The first modern treatment of purposes, methods, and principles of the geological investigation of earthquakes draws upon examples from many seismically active regions of the globe, including China, Japan, the Mediterranean countries, the U.S., and New Zealand. The Geology of Earthquakes will be useful to engineers, geophysicists, and planners, in addition to geologists, and will be an aid to the geotechnical community as well as to graduate and advanced undergraduate students. The first several chapters of the book include introductions to plate tectonics, structural geology, seismic waves, geodesy, Quaternary geochronological methods, and tectonic geomorphology. These serve as a common interdisciplinary background for the second half of the text, which divides the discussion of earthquakes according to tectonic environment: strike-slip, divergent, and convergent. Earthquake environments from the globe are amply illustrated with photographs, maps, and cross- sections.
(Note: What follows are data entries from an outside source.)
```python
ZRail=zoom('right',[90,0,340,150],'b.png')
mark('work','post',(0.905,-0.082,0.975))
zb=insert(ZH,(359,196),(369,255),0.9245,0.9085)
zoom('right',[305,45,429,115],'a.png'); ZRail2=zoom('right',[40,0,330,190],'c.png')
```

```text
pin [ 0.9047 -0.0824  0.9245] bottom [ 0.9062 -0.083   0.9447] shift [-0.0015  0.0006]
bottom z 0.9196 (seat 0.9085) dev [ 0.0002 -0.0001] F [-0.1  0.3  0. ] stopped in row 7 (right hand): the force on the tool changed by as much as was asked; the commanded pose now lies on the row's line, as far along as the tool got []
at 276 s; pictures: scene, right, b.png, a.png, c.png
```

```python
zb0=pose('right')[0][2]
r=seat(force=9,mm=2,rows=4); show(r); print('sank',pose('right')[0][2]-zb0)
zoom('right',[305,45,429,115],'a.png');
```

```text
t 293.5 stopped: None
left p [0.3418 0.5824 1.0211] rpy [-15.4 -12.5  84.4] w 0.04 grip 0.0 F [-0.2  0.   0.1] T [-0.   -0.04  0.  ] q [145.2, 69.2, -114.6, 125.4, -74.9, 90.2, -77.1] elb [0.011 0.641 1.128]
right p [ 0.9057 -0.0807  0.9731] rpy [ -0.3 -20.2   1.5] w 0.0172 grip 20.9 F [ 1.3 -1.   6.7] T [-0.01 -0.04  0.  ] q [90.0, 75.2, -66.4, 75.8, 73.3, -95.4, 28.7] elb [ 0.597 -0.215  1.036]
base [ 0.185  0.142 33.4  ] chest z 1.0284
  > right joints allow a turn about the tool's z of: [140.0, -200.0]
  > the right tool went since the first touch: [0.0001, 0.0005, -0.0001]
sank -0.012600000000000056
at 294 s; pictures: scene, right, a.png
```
Case histories of recent, well-studied earthquakes demonstrate the interdisciplinary nature of earthquake science. Personal vignettes of early pioneers such as Charles Darwin, G.K. Gilbert, Bunjiro Koto, and Alexander McKay illustrate early historical milestones in earthquake geology. The final chapters of the book are devoted to secondary effects such as liquefaction, seismically induced landslides and tsunamis, and to the use of earthquake geology in earthquake hazard assessment. A glossary of terms, an extensive bibliography, and a comprehensive reference table of more than 300 historical earthquakes accompanied by surface faulting appear at the end of the text.

Yeats, R. S., Sieh, K., & Allen, C. R. (1997). The Geology of Earthquakes. New York City, USA: Oxford University Press.